Le dinamiche, prevalentemente commerciali, che caratterizzano l’attuale crescita economica africana, legate da un lato alla maggiore forza contrattuale dei Paesi Africani nella vendita delle materie prime e dall’altro all’incremento degli scambi commerciali con l’estero, non permettono però all’Africa di raggiungere un’autonomia tale da trasformare il suo sviluppo economico da commerciale ad industriale, creando valore ed occupazione con la produzione di valore aggiunto derivato dalle trasformazioni delle materie prime di cui è ricca.

Occorre quindi modificare tali logiche, favorendo all’interno dei sistemi nazionali lo sviluppo di un settore privato che pianifichi una strategia per l’industrializzazione in appoggio e complementare ai programmi di sviluppo. L’industria può giocare un ruolo fondamentale per lo sviluppo dell’Africa: crea posti di lavoro, fa crescere i redditi, aumenta la produzione ed il valore dei prodotti agricoli; dà l’opportunità di ottimizzare le risorse limitando gli sprechi, promuove progresso tecnologico, crea opportunità economiche per le donne e per i giovani; porta ad elevare il livello culturale delle popolazioni e quindi maggiore istruzione/know how e produce ricavi che consentono di ridurre la povertà e di migliorare le condizioni di vita e di salute della popolazione.
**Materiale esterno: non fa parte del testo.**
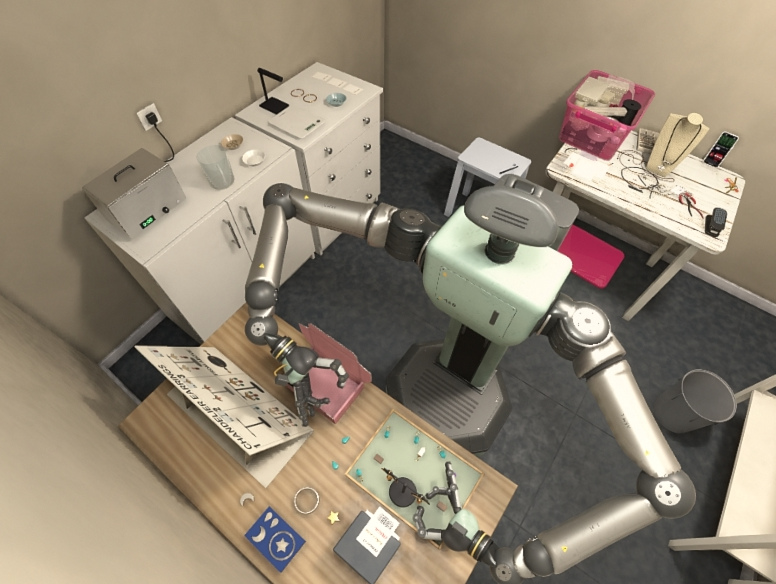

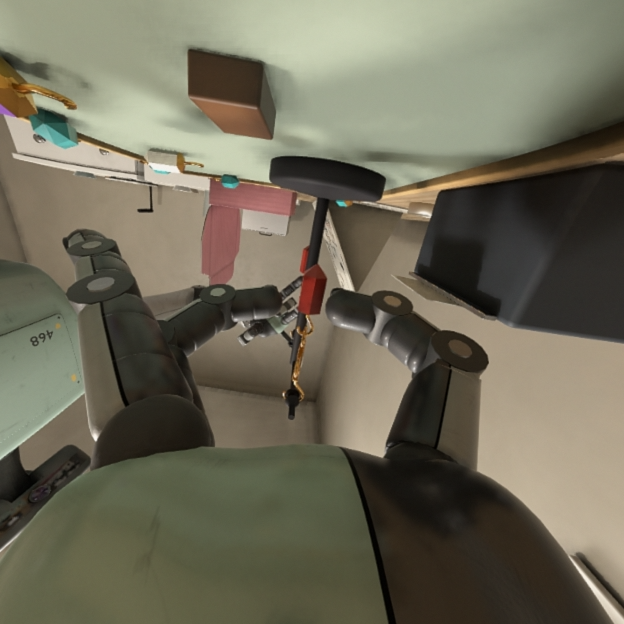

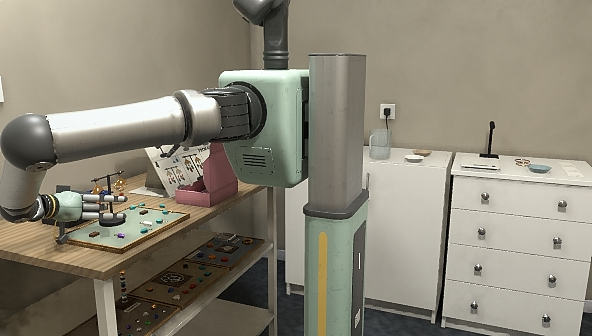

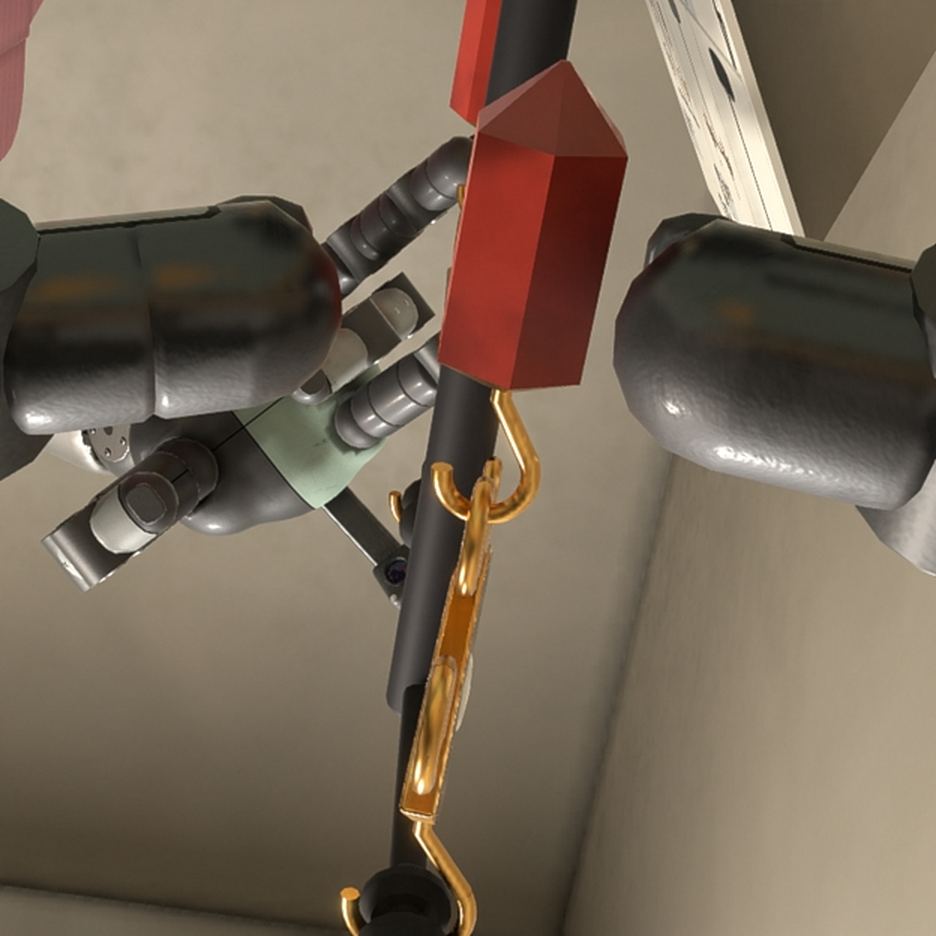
L’Italia, con la sua storia legata alla piccola e media impresa e con la sua cultura industriale potrebbe essere utile allo sviluppo del continente africano, in primo luogo individuando le opportunità per il continente nei vari settori industriali, nell’ambito del settore manifatturiero ma anche nel settore della sanità, cui le società africane guardano con sempre maggiore interesse perché volano di sviluppo per le economie ed investimento ad altissimo valore sociale.

Quali le priorità? Quali gli elementi necessari per trasformare l’economia africana da commerciale ad industriale? Quali sono le opportunità per l’Italia? Come può la cultura industriale italiana contribuire allo sviluppo del continente? Come diversificare l’economia africana? Quali i vantaggi, per l’Africa e per il resto del mondo, derivanti da questa trasformazione? Quale impatto ambientale? E come valorizzare il potenziale della Diaspora nello sviluppo dell’Africa e il potenziale umano del continente?

Se ne parlerà nel corso del Convegno “La cultura industriale Italiana per lo Sviluppo dell’Africa”, organizzato dall’ Associazione Culturale Le Réseau, in collaborazione con Assobiomedica, Confindustria Assafrica & Mediterraneo e il Collegio degli Ambasciatori africani a Roma, nell’ambito dell’Edizione 2016 del Festival Ottobre Africano.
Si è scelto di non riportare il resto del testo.